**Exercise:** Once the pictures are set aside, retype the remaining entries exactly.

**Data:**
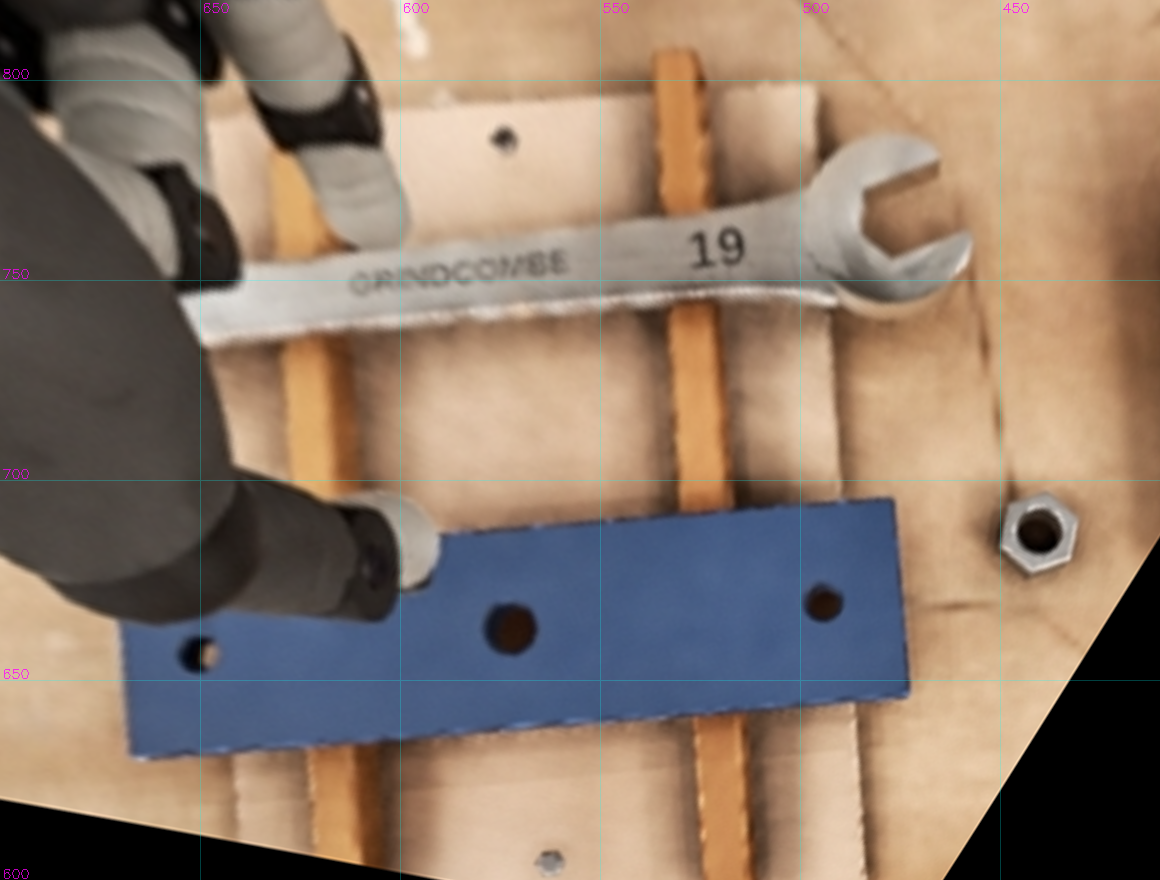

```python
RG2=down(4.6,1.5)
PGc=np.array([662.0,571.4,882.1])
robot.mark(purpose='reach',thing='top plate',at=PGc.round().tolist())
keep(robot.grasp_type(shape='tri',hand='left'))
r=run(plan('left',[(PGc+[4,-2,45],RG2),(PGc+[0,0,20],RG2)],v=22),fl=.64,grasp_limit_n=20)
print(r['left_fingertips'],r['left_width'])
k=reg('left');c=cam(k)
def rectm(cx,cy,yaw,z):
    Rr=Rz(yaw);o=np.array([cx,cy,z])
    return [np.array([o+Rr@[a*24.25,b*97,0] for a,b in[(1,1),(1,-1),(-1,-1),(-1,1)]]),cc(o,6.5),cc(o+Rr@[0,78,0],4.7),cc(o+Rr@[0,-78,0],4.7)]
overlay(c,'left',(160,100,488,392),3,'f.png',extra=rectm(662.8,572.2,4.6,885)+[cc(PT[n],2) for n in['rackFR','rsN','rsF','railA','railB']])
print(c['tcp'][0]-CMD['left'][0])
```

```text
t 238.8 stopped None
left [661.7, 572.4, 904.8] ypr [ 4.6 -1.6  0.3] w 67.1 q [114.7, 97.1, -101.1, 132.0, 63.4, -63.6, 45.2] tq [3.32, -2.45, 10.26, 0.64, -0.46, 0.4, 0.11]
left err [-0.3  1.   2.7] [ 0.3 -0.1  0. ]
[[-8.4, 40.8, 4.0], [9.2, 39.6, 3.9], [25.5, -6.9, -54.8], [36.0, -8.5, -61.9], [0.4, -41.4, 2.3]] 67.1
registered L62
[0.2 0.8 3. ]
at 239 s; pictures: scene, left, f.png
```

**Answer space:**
```python
RG2=down(4.6,1.5)
PGc=np.array([662.0,571.4,882.1])
robot.mark(purpose='reach',thing='top plate',at=PGc.round().tolist())
keep(robot.grasp_type(shape='tri',hand='left'))
r=run(plan('left',[(PGc+[4,-2,45],RG2),(PGc+[0,0,20],RG2)],v=22),fl=.64,grasp_limit_n=20)
print(r['left_fingertips'],r['left_width'])
k=reg('left');c=cam(k)
def rectm(cx,cy,yaw,z):
    Rr=Rz(yaw);o=np.array([cx,cy,z])
    return [np.array([o+Rr@[a*24.25,b*97,0] for a,b in[(1,1),(1,-1),(-1,-1),(-1,1)]]),cc(o,6.5),cc(o+Rr@[0,78,0],4.7),cc(o+Rr@[0,-78,0],4.7)]
overlay(c,'left',(160,100,488,392),3,'f.png',extra=rectm(662.8,572.2,4.6,885)+[cc(PT[n],2) for n in['rackFR','rsN','rsF','railA','railB']])
print(c['tcp'][0]-CMD['left'][0])
```

```text
t 238.8 stopped None
left [661.7, 572.4, 904.8] ypr [ 4.6 -1.6  0.3] w 67.1 q [114.7, 97.1, -101.1, 132.0, 63.4, -63.6, 45.2] tq [3.32, -2.45, 10.26, 0.64, -0.46, 0.4, 0.11]
left err [-0.3  1.   2.7] [ 0.3 -0.1  0. ]
[[-8.4, 40.8, 4.0], [9.2, 39.6, 3.9], [25.5, -6.9, -54.8], [36.0, -8.5, -61.9], [0.4, -41.4, 2.3]] 67.1
registered L62
[0.2 0.8 3. ]
at 239 s; pictures: scene, left, f.png
```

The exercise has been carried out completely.